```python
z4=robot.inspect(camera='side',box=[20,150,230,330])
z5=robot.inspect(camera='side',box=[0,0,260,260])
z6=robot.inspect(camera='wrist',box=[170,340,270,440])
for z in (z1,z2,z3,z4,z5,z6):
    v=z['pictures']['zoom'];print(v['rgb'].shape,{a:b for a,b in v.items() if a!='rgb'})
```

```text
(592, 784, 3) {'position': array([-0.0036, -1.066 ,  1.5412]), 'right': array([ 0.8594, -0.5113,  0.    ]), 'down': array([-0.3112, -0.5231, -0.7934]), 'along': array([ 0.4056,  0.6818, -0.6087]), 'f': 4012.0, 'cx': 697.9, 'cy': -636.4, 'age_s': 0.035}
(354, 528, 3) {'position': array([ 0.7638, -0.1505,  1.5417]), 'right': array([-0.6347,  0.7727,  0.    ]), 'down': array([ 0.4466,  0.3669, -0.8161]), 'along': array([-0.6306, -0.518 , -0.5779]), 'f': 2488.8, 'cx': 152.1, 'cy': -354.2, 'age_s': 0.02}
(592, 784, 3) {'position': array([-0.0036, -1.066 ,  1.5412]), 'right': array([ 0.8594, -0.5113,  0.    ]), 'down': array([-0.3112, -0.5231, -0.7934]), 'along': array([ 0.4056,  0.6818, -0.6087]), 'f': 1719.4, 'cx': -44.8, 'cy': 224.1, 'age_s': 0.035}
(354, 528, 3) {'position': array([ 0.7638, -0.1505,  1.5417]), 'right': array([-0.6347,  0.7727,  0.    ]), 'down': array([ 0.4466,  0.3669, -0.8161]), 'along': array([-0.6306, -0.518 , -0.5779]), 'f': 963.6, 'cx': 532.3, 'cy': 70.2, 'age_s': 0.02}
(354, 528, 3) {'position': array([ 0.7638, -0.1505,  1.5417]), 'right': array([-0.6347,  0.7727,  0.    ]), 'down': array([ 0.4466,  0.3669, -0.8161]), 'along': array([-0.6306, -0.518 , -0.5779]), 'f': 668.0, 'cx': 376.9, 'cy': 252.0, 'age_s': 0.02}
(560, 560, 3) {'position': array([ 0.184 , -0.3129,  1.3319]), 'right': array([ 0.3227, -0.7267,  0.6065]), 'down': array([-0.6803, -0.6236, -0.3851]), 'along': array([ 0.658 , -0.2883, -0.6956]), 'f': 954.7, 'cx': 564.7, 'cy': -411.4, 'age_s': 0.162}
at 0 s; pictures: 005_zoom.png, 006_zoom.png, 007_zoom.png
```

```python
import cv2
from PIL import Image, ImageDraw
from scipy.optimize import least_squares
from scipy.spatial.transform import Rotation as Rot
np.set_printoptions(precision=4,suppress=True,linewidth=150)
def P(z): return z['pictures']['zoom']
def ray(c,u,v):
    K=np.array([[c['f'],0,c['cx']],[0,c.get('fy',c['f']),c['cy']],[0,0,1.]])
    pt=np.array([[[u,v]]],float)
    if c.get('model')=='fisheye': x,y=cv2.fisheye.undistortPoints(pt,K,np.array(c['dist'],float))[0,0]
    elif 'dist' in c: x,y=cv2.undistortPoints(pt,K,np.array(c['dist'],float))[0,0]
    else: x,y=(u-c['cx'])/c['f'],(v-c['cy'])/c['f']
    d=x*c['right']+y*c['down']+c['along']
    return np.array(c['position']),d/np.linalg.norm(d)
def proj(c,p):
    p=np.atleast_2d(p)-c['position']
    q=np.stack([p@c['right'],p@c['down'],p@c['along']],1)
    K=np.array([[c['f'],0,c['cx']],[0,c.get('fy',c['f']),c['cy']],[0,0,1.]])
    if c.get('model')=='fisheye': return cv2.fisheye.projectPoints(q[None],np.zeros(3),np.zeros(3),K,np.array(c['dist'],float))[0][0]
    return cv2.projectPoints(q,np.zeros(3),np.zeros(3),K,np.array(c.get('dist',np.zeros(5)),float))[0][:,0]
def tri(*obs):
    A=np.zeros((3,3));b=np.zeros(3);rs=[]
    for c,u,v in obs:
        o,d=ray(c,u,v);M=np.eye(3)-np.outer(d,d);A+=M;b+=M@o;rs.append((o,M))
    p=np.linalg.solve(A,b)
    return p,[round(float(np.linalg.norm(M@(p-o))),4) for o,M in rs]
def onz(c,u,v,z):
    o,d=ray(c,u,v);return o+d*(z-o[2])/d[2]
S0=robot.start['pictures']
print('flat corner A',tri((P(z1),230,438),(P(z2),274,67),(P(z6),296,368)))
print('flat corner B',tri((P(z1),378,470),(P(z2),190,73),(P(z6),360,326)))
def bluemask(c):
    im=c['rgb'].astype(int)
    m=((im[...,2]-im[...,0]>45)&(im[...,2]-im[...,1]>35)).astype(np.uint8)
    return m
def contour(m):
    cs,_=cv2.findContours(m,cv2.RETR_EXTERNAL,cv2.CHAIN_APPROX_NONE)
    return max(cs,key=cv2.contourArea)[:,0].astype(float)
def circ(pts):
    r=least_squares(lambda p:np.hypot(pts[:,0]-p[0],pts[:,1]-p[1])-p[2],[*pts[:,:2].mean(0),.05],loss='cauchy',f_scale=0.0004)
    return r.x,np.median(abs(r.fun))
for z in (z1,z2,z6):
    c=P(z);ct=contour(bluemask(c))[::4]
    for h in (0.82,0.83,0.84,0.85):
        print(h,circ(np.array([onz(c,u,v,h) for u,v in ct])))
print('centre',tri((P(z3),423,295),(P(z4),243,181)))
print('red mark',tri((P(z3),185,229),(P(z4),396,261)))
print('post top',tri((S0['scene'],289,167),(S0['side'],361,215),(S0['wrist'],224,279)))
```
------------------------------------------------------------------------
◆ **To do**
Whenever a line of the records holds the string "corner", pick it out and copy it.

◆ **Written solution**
print('flat corner A',tri((P(z1),230,438),(P(z2),274,67),(P(z6),296,368)))
print('flat corner B',tri((P(z1),378,470),(P(z2),190,73),(P(z6),360,326)))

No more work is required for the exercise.